Ramses II, back in Paris

Nearly half a century after its exhibition in Paris in 1976, the sarcophagus of Ramses II, star of the pharaohs with Tutankhamun, is back in France where it will be the highlight of a major exhibition-event in the spring in the capital.

“When I was told he was coming to Paris, I almost cried with joy to find him here! “, told AFP Egyptologist Dominique Farout, professor at the Louvre School and scientific curator of the exhibition entitled “Ramses and the gold of the pharaohs”.

“I was 16 in 1976, he was in my room on a big poster. I went there eight times in a row,” he recalls, referring to the exhibition held that year at the Grand Palais.

Ramses II is one of the most famous pharaohs of the 19th Dynasty, a great warrior and prolific builder of temples who ruled for 67 years.

The traveling exhibition started in San Francisco in 2022 and will continue in Sydney in the fall, but the sarcophagus will only be visible in France, at the Grande Halle de la Villette from April 7 to September 6.

With the presentation of innumerable objects and jewels in gold and solid silver, statues, amulets, masks and other sarcophagi, it promises to attract crowds, like that on Tutankhamun, installed in the same place in 2019 (1, 4 million visitors).

Both are organized by World Heritage Exhibitions, the world leader in this event sector.

Exceptional loan

An exceptional loan from Egypt to France, the famous cedar wood sarcophagus painted yellow is “an exception” made to France by the Egyptian authorities, “in recognition of the rescue of the mummy of Ramses II by French scientists who had treated her for fungus at the time of the exposure in 1976,” according to Mr. Farout.

The sarcophagus is presented empty, the law prohibiting the departure of royal mummies from Egypt.

Featuring details enhanced with bright colors and eyes underlined in black on its lid, it represents “the king, in an Osiriac attitude, with his arms crossed, holding the heqa scepter and the nekhakha whip. He is wearing a nemes with a braided false beard,” explains Mr. Farout.

Appearing all along, hieratic administrative inscriptions “testify to the transport of the mummy of Ramses to save it three times at the end of the New Kingdom, around 1070 BC, then 100 years later”, explains- he.

Because “the tomb of Ramses in the valley of the kings was plundered and his body installed in” this sarcophagus. “The whole was transported to the tomb of his father, Seti I”, according to the Egyptologist.

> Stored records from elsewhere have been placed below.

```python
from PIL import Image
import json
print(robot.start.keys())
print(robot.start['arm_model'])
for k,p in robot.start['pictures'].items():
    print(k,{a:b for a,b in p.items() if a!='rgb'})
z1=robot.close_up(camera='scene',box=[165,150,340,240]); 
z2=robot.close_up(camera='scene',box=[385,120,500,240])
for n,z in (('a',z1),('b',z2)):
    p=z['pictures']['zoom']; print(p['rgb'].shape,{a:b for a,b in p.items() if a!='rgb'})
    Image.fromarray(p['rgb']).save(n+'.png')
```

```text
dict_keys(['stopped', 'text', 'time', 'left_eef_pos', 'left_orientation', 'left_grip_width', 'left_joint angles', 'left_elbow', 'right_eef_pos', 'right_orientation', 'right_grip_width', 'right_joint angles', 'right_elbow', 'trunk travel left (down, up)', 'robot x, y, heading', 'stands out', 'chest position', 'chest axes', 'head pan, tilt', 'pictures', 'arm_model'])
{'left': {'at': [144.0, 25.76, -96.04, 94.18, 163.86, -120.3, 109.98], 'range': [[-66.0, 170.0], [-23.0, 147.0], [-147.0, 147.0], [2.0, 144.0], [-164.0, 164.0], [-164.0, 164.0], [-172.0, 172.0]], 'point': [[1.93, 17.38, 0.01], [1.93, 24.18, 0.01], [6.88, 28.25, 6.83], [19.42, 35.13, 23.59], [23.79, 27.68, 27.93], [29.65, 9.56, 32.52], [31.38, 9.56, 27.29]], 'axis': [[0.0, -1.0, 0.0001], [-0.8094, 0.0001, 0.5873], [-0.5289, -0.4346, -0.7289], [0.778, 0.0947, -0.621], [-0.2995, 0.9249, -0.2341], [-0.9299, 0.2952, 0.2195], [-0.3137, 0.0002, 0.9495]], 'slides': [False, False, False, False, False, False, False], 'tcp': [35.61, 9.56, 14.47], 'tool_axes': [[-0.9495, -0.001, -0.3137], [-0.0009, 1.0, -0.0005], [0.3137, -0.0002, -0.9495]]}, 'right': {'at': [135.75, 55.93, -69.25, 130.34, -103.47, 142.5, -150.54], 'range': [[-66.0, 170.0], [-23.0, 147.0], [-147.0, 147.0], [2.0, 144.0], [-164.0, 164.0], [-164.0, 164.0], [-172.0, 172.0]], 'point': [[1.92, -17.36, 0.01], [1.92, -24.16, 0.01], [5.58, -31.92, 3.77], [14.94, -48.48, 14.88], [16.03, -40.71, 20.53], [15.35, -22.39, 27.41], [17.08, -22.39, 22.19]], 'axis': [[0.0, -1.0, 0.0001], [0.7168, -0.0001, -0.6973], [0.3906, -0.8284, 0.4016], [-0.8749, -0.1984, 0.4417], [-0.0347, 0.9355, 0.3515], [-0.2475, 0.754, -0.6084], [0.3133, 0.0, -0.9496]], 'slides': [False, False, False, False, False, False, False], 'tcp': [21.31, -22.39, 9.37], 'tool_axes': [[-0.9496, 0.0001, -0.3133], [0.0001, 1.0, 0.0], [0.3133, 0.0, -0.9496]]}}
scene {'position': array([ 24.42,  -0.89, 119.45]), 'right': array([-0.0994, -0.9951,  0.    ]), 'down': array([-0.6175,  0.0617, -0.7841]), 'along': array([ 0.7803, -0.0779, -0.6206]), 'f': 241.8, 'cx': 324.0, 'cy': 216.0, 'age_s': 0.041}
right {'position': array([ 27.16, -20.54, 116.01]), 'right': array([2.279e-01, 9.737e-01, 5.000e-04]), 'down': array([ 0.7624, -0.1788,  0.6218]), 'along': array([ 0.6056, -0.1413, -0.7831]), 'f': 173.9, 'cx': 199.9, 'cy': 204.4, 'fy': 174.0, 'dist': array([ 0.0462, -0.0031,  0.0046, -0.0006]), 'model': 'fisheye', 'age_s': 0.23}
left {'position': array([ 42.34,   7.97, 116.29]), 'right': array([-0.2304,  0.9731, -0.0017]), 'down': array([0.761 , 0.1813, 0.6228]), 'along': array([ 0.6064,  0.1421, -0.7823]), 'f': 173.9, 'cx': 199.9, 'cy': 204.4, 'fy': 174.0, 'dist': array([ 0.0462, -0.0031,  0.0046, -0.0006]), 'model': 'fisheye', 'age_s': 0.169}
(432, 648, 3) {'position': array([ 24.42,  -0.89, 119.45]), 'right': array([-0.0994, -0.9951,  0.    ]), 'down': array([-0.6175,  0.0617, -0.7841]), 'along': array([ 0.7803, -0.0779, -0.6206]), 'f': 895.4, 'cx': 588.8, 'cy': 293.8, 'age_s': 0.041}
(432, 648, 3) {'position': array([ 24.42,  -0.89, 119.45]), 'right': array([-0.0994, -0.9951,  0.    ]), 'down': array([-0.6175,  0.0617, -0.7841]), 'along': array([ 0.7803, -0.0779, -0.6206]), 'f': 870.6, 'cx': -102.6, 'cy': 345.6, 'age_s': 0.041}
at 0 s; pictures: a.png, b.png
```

During the 21st dynasty, it was again moved “to the hiding place of Deir en-Bahri, west of Luxor, which contained a hundred mummies including those of the kings of the New Kingdom”.

Cats

It took until 1881 to find this hiding place which was being looted. “The mummies were transported from Luxor to Cairo by boat, and acclaimed by the population which had massed on the banks of the Nile”, he says.

In Paris, only animal mummies can be admired and in particular of cats, “raised and sacrificed to offer them to the deities”, according to Mr. Farout.

These mummies were discovered in recent years near Cairo, in a necropolis of the kings of the Old Kingdom (between 2700 and 2200 BC), specifies the specialist.

Alongside them, the public will discover the “treasure of Tanis”, named after the new capital, Tanis, rebuilt by Ramses II to the east of the Nile delta after the first, Pie-Ramses, was silted up.

The treasure, consisting of a “solid silver coffin, cases of fingers and toes or masks in solid gold and jewels, comes from royal tombs found in this city in 1939-1940”, according to the specialist.